Order of elements in Cyclic Groups

Short, sweet, to the point. More of the number theory aspects.

Let $G$ be a cyclic group of order $n$ and $a$ generate $G$, ie $\mid ⟨a⟩\mid =n$. Then for $b=a^k\in ⟨a⟩$, order of b is $\frac{n}{gcd(n,k)}$

Practice:

In ${\mathbb{Z}}_{12}$ through this we know the order of 1 is $\frac{12}{gcd(1,12)}=12$.
order of 2 is 6
order of 5 is also 12 so $⟨5⟩=⟨1⟩$
This adds more intuition to what we proved in All Ideals in integers mod n

This explains why all subgroups of ${\mathbb{Z}}_n$ are devisors of n, because:
For any generated subgroup $⟨a⟩$ we know $a=1^a$ (additively) so

order of $a=\frac{n}{gcd(n,a)}$; or the number of elements in $⟨a⟩$.

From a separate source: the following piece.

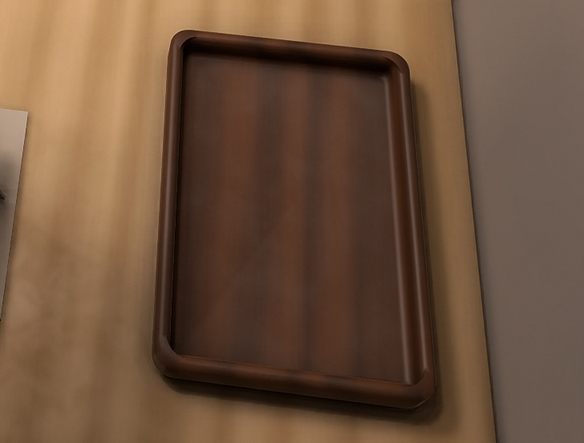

So if we are in ${\mathbb{Z}}_{12}$ then we see that $a=\frac{12}{gcd(12,a)}$ and from here, we know all possible subgroups of ${\mathbb{Z}}_{12}$ are all cyclic. However, 2,4,6 have the same gcd so $⟨6⟩=⟨4⟩=⟨2⟩$ as they all have 6 elements. This breaks everything down to $a$ just being the devisors of 12 as the other devisor will be $gcd(12,a)$ for all elements.